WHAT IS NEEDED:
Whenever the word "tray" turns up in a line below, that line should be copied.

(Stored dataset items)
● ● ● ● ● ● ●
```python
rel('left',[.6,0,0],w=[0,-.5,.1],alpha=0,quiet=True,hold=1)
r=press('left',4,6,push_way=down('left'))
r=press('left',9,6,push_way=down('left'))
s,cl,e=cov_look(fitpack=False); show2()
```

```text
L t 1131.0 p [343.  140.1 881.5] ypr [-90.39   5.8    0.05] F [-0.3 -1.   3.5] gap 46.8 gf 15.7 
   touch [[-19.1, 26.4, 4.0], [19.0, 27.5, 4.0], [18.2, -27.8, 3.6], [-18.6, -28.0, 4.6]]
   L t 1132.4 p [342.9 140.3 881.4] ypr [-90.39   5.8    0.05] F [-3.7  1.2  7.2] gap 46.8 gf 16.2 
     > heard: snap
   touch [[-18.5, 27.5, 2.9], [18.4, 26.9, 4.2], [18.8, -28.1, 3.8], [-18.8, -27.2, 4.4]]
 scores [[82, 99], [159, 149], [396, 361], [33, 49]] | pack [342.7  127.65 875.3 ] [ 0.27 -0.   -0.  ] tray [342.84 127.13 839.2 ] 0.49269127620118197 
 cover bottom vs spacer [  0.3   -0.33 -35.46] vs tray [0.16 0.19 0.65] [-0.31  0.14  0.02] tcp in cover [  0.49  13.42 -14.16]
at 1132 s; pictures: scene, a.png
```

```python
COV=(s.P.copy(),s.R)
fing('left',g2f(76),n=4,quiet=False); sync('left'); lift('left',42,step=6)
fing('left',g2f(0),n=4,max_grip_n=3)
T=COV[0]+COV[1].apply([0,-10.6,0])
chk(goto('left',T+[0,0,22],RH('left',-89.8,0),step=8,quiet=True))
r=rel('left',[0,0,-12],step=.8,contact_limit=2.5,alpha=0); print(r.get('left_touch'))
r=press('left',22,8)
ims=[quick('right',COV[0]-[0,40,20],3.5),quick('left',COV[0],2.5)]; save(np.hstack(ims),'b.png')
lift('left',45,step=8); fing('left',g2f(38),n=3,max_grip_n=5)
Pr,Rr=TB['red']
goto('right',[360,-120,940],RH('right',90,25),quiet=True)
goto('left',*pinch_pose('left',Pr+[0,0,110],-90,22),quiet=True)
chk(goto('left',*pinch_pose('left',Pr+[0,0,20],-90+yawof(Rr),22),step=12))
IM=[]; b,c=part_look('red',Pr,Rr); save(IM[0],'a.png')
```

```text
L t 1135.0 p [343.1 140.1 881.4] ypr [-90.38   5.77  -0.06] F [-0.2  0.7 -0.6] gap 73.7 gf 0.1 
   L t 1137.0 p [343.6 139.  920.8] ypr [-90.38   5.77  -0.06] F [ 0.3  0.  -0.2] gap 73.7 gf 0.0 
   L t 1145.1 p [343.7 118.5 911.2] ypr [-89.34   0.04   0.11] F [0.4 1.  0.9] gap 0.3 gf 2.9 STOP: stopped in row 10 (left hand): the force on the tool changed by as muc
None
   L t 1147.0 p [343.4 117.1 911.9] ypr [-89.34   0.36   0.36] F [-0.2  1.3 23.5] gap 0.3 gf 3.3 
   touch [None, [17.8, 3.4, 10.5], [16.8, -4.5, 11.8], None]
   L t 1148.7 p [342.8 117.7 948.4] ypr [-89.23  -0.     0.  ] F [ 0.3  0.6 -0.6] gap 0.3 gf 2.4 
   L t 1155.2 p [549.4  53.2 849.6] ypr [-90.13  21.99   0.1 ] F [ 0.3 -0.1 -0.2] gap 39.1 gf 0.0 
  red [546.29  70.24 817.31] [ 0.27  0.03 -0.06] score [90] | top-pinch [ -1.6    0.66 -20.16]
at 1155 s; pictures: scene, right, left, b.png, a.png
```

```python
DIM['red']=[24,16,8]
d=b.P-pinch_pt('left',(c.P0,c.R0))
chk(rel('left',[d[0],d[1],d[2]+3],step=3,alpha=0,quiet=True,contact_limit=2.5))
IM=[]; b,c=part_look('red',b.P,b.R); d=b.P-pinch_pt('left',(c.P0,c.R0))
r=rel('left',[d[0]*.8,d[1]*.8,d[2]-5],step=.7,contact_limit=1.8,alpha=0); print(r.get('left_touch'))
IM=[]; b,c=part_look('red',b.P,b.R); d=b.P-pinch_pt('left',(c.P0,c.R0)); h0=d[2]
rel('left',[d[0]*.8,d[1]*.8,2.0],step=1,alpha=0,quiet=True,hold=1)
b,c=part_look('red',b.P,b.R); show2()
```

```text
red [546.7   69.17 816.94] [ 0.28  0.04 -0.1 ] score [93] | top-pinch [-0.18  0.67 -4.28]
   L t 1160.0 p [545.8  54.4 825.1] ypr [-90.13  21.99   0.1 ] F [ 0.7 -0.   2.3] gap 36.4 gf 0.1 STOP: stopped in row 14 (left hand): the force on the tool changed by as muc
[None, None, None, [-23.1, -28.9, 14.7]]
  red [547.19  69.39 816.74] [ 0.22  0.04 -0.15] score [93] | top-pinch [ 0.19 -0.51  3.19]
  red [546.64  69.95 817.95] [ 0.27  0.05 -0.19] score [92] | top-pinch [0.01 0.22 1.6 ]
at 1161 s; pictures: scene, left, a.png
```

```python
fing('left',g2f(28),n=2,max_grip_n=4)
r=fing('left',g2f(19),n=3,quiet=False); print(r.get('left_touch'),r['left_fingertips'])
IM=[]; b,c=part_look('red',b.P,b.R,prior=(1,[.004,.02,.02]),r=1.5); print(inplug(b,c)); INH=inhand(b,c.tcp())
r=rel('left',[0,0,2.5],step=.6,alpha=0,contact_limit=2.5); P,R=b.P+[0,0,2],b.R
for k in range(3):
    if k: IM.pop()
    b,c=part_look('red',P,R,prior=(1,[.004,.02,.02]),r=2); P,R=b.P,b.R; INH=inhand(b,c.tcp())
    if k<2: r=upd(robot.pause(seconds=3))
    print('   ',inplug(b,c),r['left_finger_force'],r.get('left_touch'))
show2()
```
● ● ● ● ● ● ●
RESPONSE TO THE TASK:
 scores [[82, 99], [159, 149], [396, 361], [33, 49]] | pack [342.7  127.65 875.3 ] [ 0.27 -0.   -0.  ] tray [342.84 127.13 839.2 ] 0.49269127620118197 
 cover bottom vs spacer [  0.3   -0.33 -35.46] vs tray [0.16 0.19 0.65] [-0.31  0.14  0.02] tcp in cover [  0.49  13.42 -14.16]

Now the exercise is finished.